В восьмидесятые годы, будучи подростком, я был завсегдатаем кинотеатров. Особенно я любил ходить в «Спартак», ближайший к моему дому. История самого здания весьма традиционна для СССР. Это бывшая протестантская кирха, закрытая большевиками в 1935 году и переделанная под кинотеатр. В моё время «Спартак» отличался от других кинотеатров тем, что в нём показывали кинокартины из Госфильмофонда, в основном мировую классику.

В 1980-е годы я был вполне законченным киноманом. При тогдашней средней посещаемости от 14 до 20 раз в год, я бывал на киносеансах, пожалуй, раза в два больше.

Если исходить из списка абсолютных лидеров среди советских фильмов, составленных киноведом Сергеем Кудрявцевым, то из 41 ленты (посещений от 87,6 до 34,5 млн зрителей) я в кинотеатре смотрел всего 5-6 фильмов. Я помню, что ходил на «Пираты XX века (1980) раз пять. На фильмы «Экипаж» (1980), «Операция «Ы» и другие приключения Шурика» (1965) (точно не помню смотрел ли в кинотеатре), «Спортлото-82» (1982, не понравился), «Петровка, 38» (1980) и «Всадник без головы» (1973, снят совместно с Кубой. Лично я, смотря этот фильм, воспринимал его как иностранный).

А вот по списку абсолютных лидеров советского проката среди иностранных картин того же киноведа я смотрел из 21 фильма уже 9 картин.

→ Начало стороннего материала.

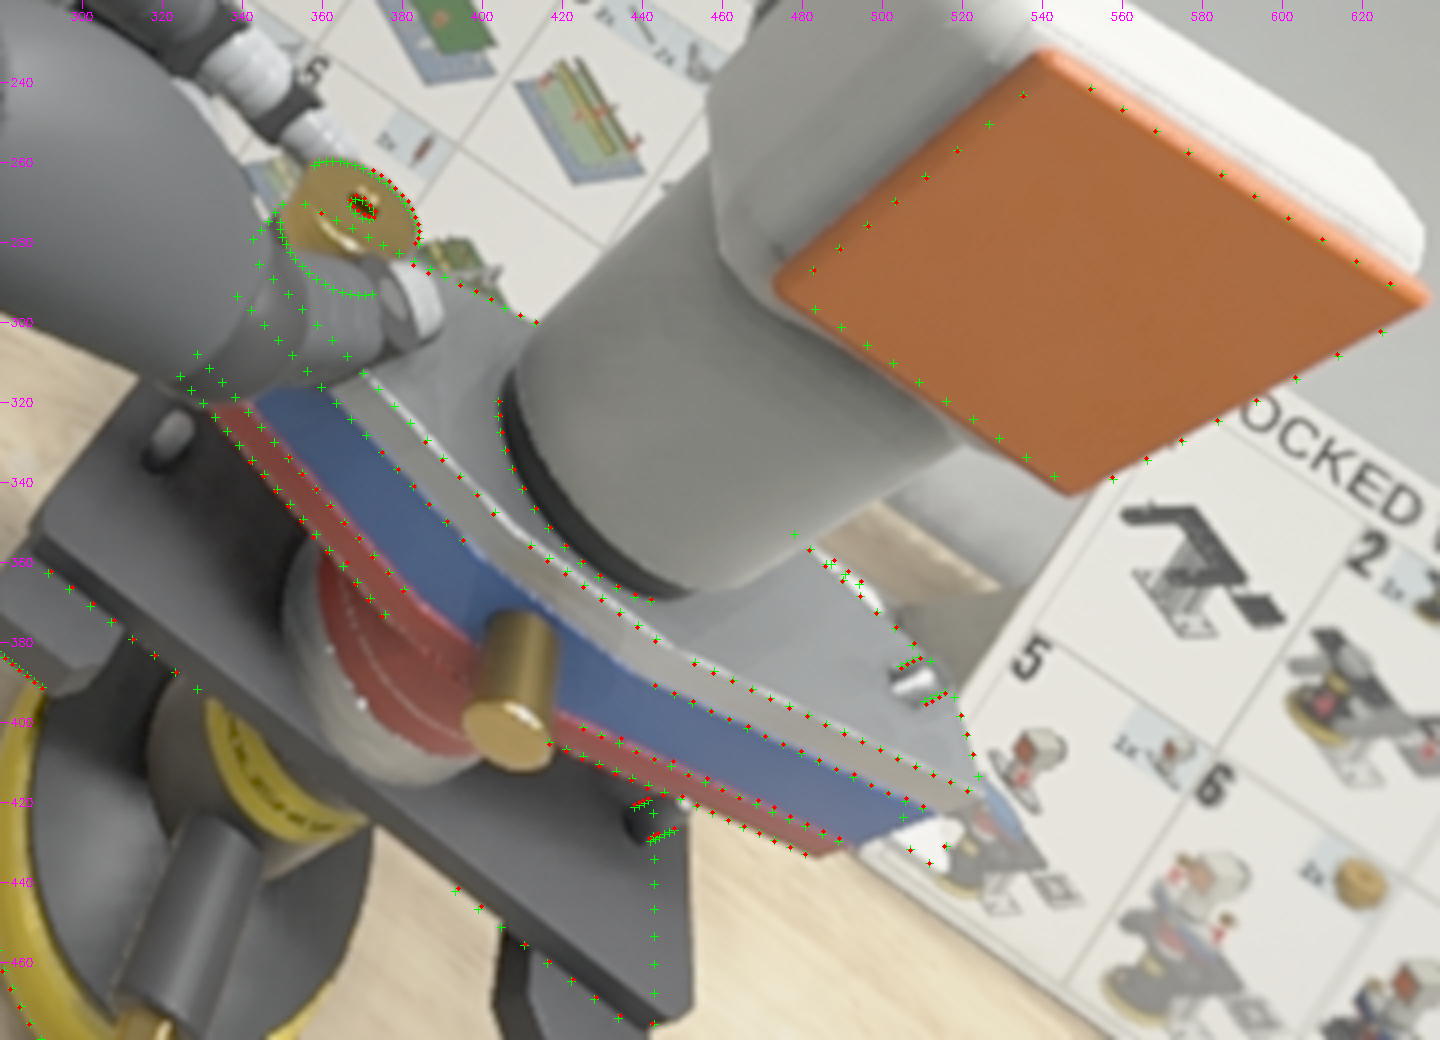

«Великолепная семёрка» (США, 1960), «Золото Маккенны» (США, 1969), «Спартак (США, 1960, раза два-три), «Укрощение строптивого» (Италия, 1980), «Кинг-Конг жив» (США, 1986), «Зорро» (Франция, Италия, 1975, пару раз), «Синьор Робинзон» (Италия, 1976), «Легенда о динозавре» (Япония, 1979), «Чёрный тюльпан» (Франция, Испания, Италия, 1970). Остальные фильмы из этого списка были для женщин, в основном индийского производства и мне были неинтересны.

А из лучших фильмов года для 1980-годов, по версии журнала «Советский экран», я смотрел только «Холодное лето пятьдесят третьего…» (1988).

Надо отметить, что моё голосование за эти фильмы было небольшими, но всё же своими деньгами. Не помню, чтобы мне приходило в голову заплатить деньги за просмотр каких-нибудь фильмов Рязанова, Сокурова или условного Шахназарова.

Точно так же никаким образом не возникало желание оплатить сеанс любого фильма про пламенных революционеров или самоотверженных комиссаров. Только такие фильмы и были по настоящему советскими, либо по тематике, либо по эстетике. Бесплатным навязыванием этого идеологического хлама занималось советское телевидение.

Мы же ходили в советские кинотеатры на мировую классику. На французские и американские приключенческие фильмы, на франко-итальянские комедии.

Да ходили и на советские фильмы, но только на такие, где нам уже не впаривали «Ленина в Париже» (1981), «20-е декабря» (1982), «Красные колокола» (1982) или «Каждый десятый» (1984).

В 80-е годы русский подросток никогда не отдал бы свои 20-30-50 копеек, полученные у родителей, за эту пропагандистскую туфту, хотя и мало ещё чего понимал в жизни и в политике.

А вот посмотреть на Василия Шульгина в фильме «Перед судом истории» (1964) я ходил уже за свои деньги. Седой, с окладистой бородой, со всё ещё большими пышными усами, в красивом костюме со стоячим накрахмаленным воротничком, с тростью, он производил яркое впечатление. Впечатление человека из другого мира, с другой планеты, из другой в культурном плане более высокой цивилизации.

Смотрели мы, конечно, и исторические фильмы подобные «Ярославу Мудрому» (1981) или «Руси изначальной» (1985), но это были в целом слабые советские фильмы по сравнению с какой-нибудь «Клеопатрой» (США, 1963) или даже «Битвой за Рим» (США, 1968).

Будучи молодыми людьми, мы искали в кино идеальные национальные образы, прекрасную красоту, героические подвиги, хороший юмор, захватывающие приключения. Но в советском кино этого было совершенно недостаточно, в силу его перегруженности партийной идеологией или интеллигентскими исканиями распущенной советской элиты.

Национального русского кино в советских кинотеатрах мы так и не нашли за редкими исключениями. Точно так же, как и в СССР, мы не находили ничего национального, достойного сохранения.